The first possible conclusion is that the child selects \(\llbracket \)every\(\rrbracket \) because Universal Grammar (UG) does not make the quantifiers in (56b) and (62) available. Stated differently, the child’s hypothesis space is restricted so as to exclude (56b) and (62) as possible quantifiers, as well as any other quantifiers with the same extensions. This possibility, while correctly addressing the inductive problem, would require very specific constraints on the child’s hypothesis space. The quantifiers in (56b) and (62) obey familiar universal constraints on quantifiers, such as Conservativity, Isomorphy, and Extension (Barwise and Cooper 1981; Keenan and Stavi 1986; van Benthem 1986; Peters et al. 2006), and their denotation is similar to other lexicalized meanings. For example, the denotation in (56b) is almost identical to the denotation of both, given in (66). Constraints on the child’s hypothesis space that exclude (56b) would have to be stated specifically enough so as not to also exclude the attested (66). Of course, whether quantifiers like (56b) and (62) are in the child’s hypothesis space is an empirical question, which could be tested experimentally (see Hunter and Lidz 2012 for a concrete experimental paradigm, though see de Villiers and Spenader 2019 for a criticism of that paradigm).
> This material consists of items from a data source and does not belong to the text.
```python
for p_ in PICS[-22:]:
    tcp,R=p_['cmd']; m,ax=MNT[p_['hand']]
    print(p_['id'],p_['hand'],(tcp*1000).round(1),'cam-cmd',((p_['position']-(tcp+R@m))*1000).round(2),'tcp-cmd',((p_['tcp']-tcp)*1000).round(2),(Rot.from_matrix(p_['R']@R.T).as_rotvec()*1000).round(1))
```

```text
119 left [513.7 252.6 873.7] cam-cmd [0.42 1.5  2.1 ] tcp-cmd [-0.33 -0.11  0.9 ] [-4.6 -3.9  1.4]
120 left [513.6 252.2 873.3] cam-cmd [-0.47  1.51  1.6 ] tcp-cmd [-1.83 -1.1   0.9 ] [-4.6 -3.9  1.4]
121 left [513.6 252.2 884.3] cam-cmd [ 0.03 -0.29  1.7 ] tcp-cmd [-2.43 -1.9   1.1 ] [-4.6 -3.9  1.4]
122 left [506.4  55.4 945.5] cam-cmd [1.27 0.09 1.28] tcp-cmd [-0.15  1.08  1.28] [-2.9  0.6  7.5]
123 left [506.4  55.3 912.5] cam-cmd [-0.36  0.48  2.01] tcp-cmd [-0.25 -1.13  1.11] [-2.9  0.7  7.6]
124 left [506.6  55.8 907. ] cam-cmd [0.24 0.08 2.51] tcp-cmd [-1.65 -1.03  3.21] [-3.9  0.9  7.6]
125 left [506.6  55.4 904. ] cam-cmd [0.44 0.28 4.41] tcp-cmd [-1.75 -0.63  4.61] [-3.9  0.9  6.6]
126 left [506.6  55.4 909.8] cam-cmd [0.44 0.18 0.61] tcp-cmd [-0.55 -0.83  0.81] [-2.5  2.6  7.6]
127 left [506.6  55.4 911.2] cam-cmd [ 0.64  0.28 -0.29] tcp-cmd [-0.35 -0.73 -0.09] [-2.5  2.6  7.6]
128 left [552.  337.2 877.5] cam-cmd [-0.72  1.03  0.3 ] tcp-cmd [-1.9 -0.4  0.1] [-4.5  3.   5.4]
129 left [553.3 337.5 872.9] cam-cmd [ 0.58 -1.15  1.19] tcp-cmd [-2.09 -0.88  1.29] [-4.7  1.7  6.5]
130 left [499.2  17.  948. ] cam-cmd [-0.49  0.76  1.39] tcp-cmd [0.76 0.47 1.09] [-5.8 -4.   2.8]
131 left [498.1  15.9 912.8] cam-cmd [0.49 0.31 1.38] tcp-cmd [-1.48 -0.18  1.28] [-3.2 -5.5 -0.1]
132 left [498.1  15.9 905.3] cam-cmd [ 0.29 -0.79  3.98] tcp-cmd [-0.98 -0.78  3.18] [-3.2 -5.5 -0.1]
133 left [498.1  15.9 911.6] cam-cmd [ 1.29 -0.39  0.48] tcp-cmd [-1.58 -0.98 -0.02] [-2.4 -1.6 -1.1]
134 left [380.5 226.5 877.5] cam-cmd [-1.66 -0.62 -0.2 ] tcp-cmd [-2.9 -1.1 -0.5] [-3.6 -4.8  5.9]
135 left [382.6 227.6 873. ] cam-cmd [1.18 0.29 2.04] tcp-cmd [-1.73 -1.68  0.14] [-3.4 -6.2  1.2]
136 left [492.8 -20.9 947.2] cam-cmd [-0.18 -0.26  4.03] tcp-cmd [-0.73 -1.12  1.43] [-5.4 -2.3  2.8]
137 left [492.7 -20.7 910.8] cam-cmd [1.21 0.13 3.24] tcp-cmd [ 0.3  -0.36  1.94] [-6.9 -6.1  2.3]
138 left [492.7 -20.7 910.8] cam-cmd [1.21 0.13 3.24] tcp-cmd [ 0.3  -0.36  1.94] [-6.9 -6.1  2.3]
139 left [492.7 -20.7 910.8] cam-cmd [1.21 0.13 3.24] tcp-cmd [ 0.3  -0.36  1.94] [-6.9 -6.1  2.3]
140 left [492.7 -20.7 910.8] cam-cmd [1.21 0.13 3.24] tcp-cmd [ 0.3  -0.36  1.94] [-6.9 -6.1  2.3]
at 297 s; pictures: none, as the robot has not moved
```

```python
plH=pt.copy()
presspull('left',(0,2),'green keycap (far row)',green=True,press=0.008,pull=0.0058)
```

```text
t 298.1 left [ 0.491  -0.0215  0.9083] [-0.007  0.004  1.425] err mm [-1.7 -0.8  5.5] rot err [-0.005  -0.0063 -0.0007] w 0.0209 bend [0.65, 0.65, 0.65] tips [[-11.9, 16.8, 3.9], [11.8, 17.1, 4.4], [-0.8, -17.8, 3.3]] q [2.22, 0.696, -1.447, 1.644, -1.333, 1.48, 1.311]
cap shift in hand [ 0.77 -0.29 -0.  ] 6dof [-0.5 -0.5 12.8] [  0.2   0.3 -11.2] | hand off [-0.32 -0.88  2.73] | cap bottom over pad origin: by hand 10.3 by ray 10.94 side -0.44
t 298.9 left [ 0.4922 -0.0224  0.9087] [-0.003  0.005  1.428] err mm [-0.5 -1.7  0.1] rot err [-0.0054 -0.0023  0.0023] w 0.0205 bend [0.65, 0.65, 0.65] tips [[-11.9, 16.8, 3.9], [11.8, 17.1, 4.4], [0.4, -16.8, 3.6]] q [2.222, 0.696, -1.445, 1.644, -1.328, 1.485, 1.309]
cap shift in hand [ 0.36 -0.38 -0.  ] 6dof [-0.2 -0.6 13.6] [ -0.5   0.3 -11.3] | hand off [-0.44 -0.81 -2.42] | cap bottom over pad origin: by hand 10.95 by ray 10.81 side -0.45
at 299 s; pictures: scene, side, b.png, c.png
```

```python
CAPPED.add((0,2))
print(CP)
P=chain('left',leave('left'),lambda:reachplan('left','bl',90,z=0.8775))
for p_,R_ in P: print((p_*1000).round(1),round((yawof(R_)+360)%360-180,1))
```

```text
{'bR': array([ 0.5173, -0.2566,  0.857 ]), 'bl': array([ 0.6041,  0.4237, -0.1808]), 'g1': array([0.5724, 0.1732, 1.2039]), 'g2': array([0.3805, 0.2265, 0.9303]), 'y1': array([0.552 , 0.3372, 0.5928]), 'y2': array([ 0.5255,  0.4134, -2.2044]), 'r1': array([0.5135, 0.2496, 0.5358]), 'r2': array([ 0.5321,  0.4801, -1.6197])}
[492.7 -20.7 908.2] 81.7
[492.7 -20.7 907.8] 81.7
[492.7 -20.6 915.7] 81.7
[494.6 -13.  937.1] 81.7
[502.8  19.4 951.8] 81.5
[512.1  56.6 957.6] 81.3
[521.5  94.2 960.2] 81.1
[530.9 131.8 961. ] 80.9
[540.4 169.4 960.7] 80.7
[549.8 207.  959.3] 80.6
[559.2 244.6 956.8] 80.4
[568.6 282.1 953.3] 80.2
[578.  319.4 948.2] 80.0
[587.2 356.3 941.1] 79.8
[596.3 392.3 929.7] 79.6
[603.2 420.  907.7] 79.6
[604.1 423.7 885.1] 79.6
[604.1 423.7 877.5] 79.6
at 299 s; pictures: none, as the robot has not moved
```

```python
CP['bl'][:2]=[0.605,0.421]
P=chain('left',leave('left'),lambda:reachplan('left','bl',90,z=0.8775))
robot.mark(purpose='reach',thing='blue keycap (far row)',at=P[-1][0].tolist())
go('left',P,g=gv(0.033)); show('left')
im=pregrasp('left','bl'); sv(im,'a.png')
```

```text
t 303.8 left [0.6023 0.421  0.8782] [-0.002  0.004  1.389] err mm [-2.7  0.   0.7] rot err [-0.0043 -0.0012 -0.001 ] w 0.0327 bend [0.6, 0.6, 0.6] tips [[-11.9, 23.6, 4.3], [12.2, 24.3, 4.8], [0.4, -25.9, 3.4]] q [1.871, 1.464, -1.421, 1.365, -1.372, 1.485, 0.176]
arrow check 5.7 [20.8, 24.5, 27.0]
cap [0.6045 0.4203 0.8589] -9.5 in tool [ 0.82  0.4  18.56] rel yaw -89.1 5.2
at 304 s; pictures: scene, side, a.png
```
An alternative conclusion to draw from the inductive problem is that the quantifiers in (56b) and (62) are part of the child’s hypothesis space but the null theory of acquisition in (16) is insufficient, because it says nothing about learning when more than one hypothesis is compatible with the input (modulo noise). An alternative to (16) could be a more complex theory of learning according to which the child is biased in favor of \(\llbracket \)every\(\rrbracket \) over the quantifiers in (56b) and (62). Here, a learning principle such as the Semantic Subset Principle (Crain et al. 1994), which pushes the child towards subset meanings, would lead the child astray if used by itself, since the child generalizes to a superset meaning (see Musolino et al. 2019 for another critique of the Semantic Subset Principle). As mentioned above, Goodman (1955) noted that pressure for generalization can come from a bias for simplicity. In generative linguistics, the idea that simplicity could be used as a learning criterion for the child was explored in Halle (1962), Chomsky (1965), and Chomsky and Halle (1968) for both phonology and syntax. Simplicity-based learning criteria have later been proposed for a variety of language-learning tasks by Berwick (1982), de Marcken (1996), Goldsmith (2001), Chater and Vitányi (2007), Rasin and Katzir (2016), and many others.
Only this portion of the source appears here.